Illustration by Jason Reed
In an extremely conspicuous move, the NSA chose Christmas Eve to release an internal review of the times the agency caught employees spying on Americans.
The report is a collection of documents, heavily redacted, arranged by quarter, and ranging from the end of 2001 to the end of 2012. They largely catalog individual instances where a National Security Agency employee illegally or mistakenly used the agency’s powerful technology to search an American or a foreigner in the U.S. without a warrant, was caught, reprimanded, and the information deleted.
It’s been more than a year and a half since former NSA systems analyst Edward Snowden leaked agency documents to journalists—the public has learned of its astounding technological power, like tapping into raw Internet data or collecting the phone calls of entire countries. But so far, the agency has insisted that it doesn’t actually collect the content of Americans’ communications without a warrant or court order, which would be illegal. That’s distinct from metadata, like call times, of Americans’ phone calls, which, as Snowden revealed, the agency has collected for years. Though inadvertent collection of Americans’ information does occasionally happen, the NSA has long stated, it takes immediate steps to delete the information and reprimand the agent responsible.
One bit of apparently new information in this report is that in the panicked week after 9/11—which would indeed prompt the NSA to acquire unprecedented legal authorization—a false rumor swept the agency that it was about to declare a sort of temporary martial law. Agents could wantonly look at much more information than they were authorized to, as the rumor went:
There were [REDACTED NUMBER] of incidents involving the use of improper retrieval strategies against the [LONG REDACTION] raw traffic files this quarter. Several of the incidents occurred in the immediate aftermath of the 11 September terrorist attacks when rumors were rife that the rules governing SIGNIT collection were going to be suspended. The NSA General Counsel subsequently made an Agency-wide appearance on 17 September on NSA’s secure television network to inform the workforce that the rumors were not true; he emphasized that the rules had not been suspended or changed.
The number of people illegally targeted is, of course, redacted in that document.
Despite largely lacking specifics, the documents do show that the NSA’s practice of mistakenly targeting an American target, realizing the error, and having to delete what it found has been a consistent problem for over a decade.

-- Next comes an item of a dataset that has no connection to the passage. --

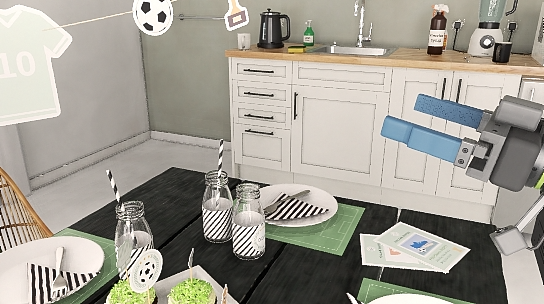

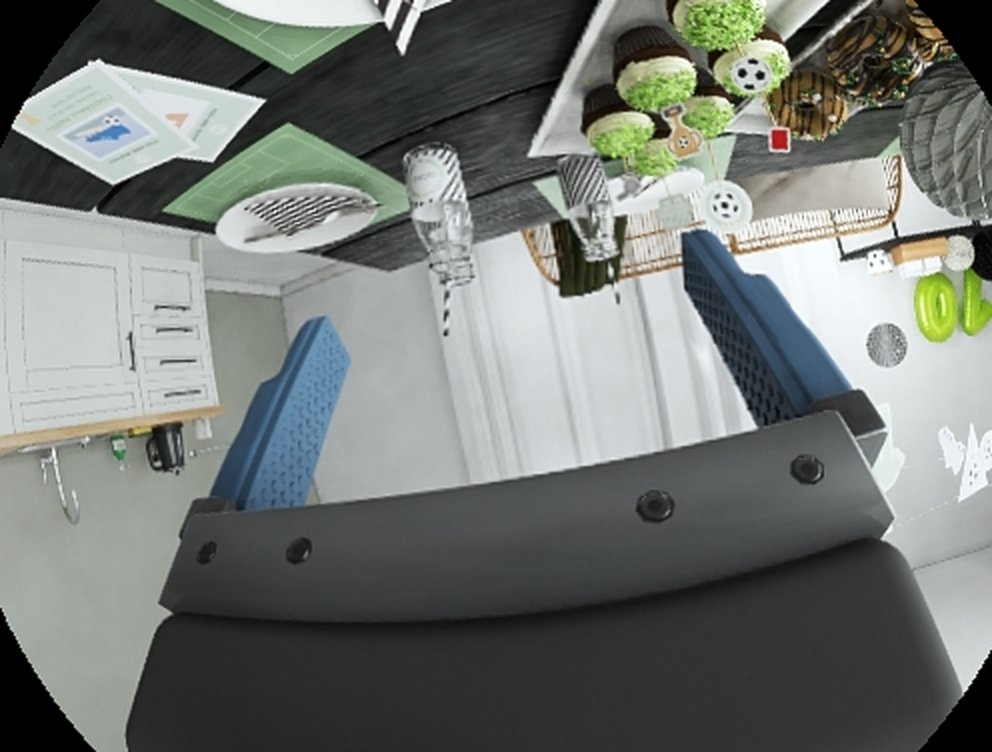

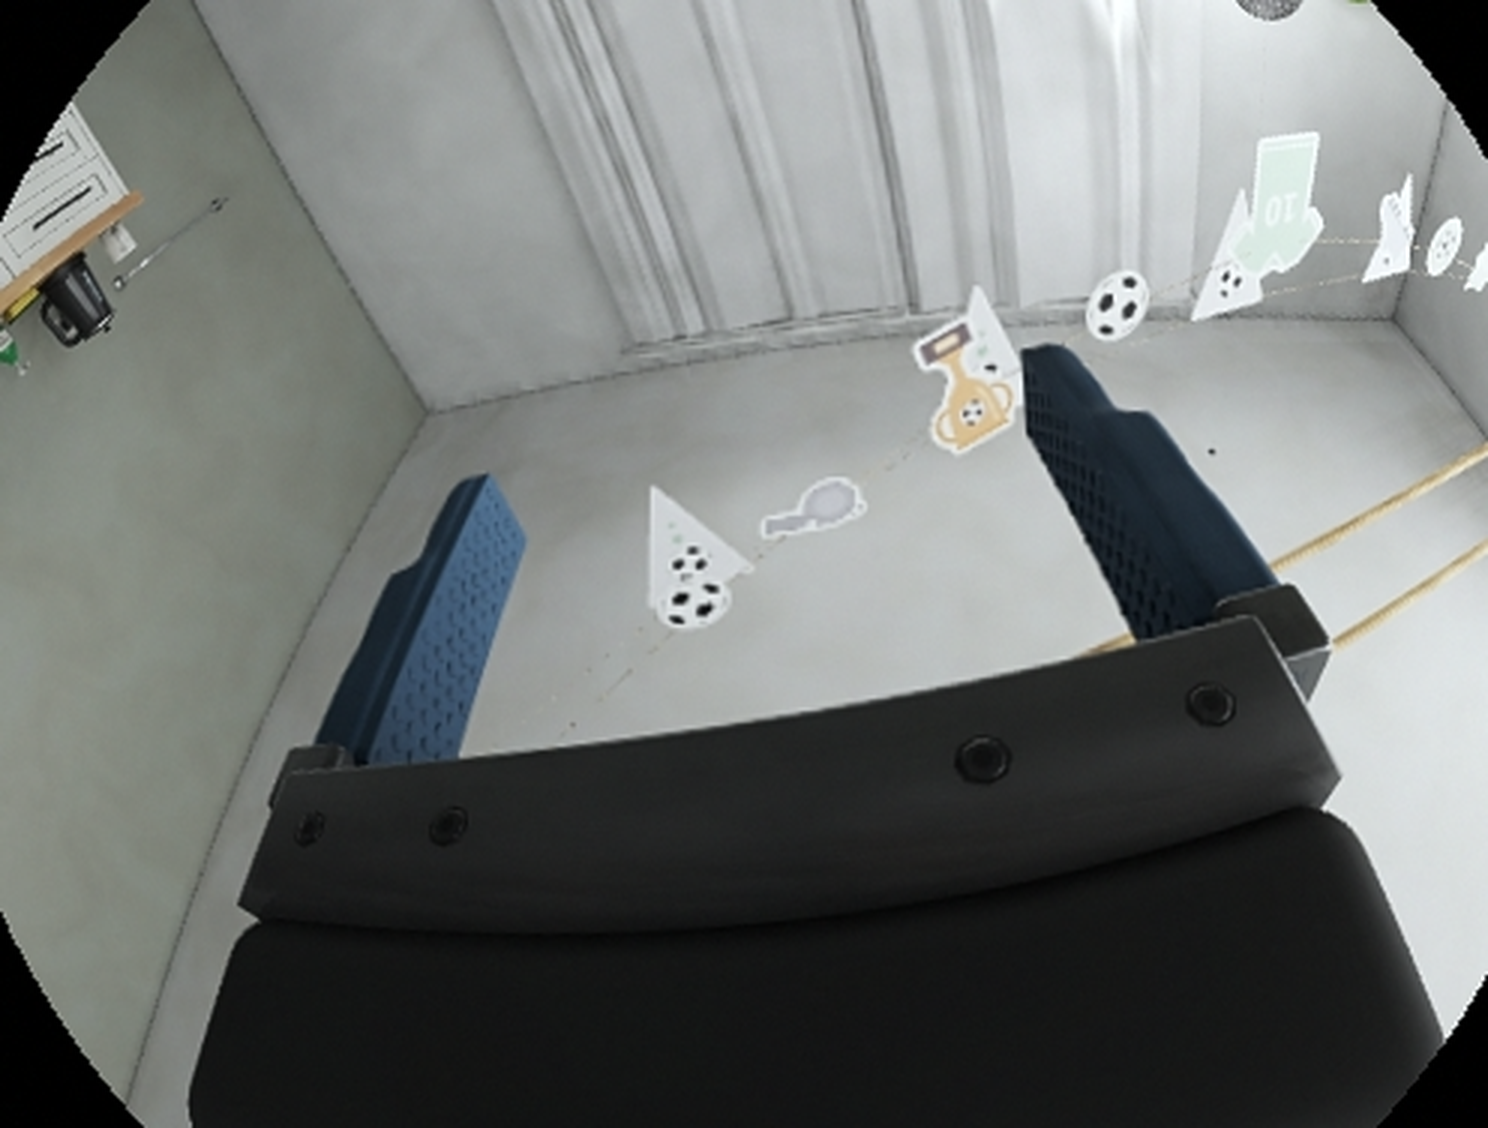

The most recentdocument, which details the final quarter of 2012, detailed a range of instances where agents were found to have illegally spied on Americans, though again, specifics have been redacted.
On [REDACTED NUMBER] occasions during the fourth quarter, analysts performed overly broad or poorly constructed database queries that potentially selected or returned information about USPs. These queries used [LONG REDACTION] that produced imprecise results. On [REDACTED NUMBER] of those occasions, the queries returned results, which were deleted or aged off, as required, and no reports were issued. Analysts who performed these queries were counseled by their management.”
The NSA’s timing is conspicuous, as most news agencies run on a skeleton crew on Christmas Eve and Day. It echoes the Director of National Intelligence’s habit of, every three months, waiting until a Friday afternoon to announce that its legal authorization for continuing that phone metadata program has been renewed.
The agency did reiterate its stance that it’s tough on finding out misuse of its systems. “NSA takes even unintentional errors seriously and institutes corrective action, typically involving at a minimum a combination of training and technical measures designed to prevent recurrences. Data incorrectly acquired is almost always deleted, referred to as the ‘purge’ process,” it says in its release.
According to Bloomberg, the report is due to the agency’s legal obligation to answer an ACLU Freedom of Information Act request, though the NSA doesn’t mention that as a reason.